According to the latest data from Veritas research, organisations throughout the world may be mistaken when they claim to be in compliance with the upcoming GDPR (General Data Protection
Regulations). The GDPR report for 2017 revealed by Veritas claims that about one third of all respondents consider their enterprise to be GDPR ready, according to the key requirements of the regulations. However, when asked about specific provisions for GDPR, most of the same respondents were unable to offer answers that support their compliance.

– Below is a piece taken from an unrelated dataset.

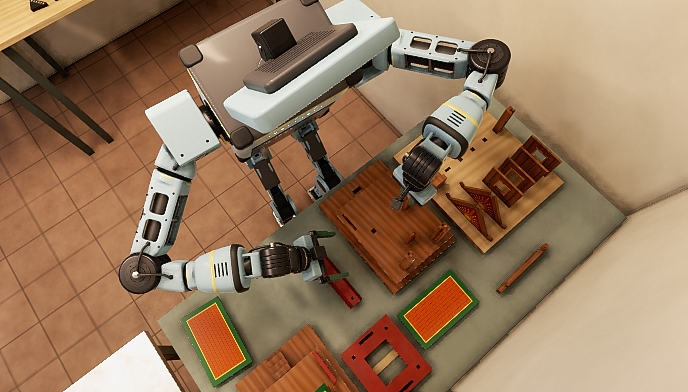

Once inspected, only two percent of the companies surveyed seemed to actually be in compliance with GDPR. That means that today’s companies aren’t just drastically unprepared, they also don’t completely understand what regulation readiness looks like.
Are You Really Ready for GDPR?
The latest results are worrying, particularly when you consider the fact that the GDPR is less than a year away; coming into force 25th May 2018. Organisations around the world should be focused on the impact that non-compliance with information standards could have with their business and brand loyalty.
The Veritas study indicates that 48% of companies who claimed to be compliant don’t have total visibility over their personal data loss incidents. On top of that, 61% of that same group admitted that their organisation struggle to identify and report data breaches within 72 hours of awareness. This is a mandatory requirement for GDPR when there is a risk to data subjects.
Any organisation that can’t report the theft or loss of personal data, such as email addresses, medical records, or passports to supervisory bodies within the correct deadline could be breaking key requirements. This means that they would be susceptible to the huge GDPR fines of either 20 million in euros, or four percent of their annual turnover.
Better Knowledge is Needed
The results suggest that more education is required on the processes, tools and policies of GDPR, to support information governance strategies required for compliance with GDPR requirements. Creating classification-based, automated, and policy-driven approaches to GDPR is essential to success, and should enable organisations to accelerate their ability to meet with the regulatory demands set out, before the impending deadline.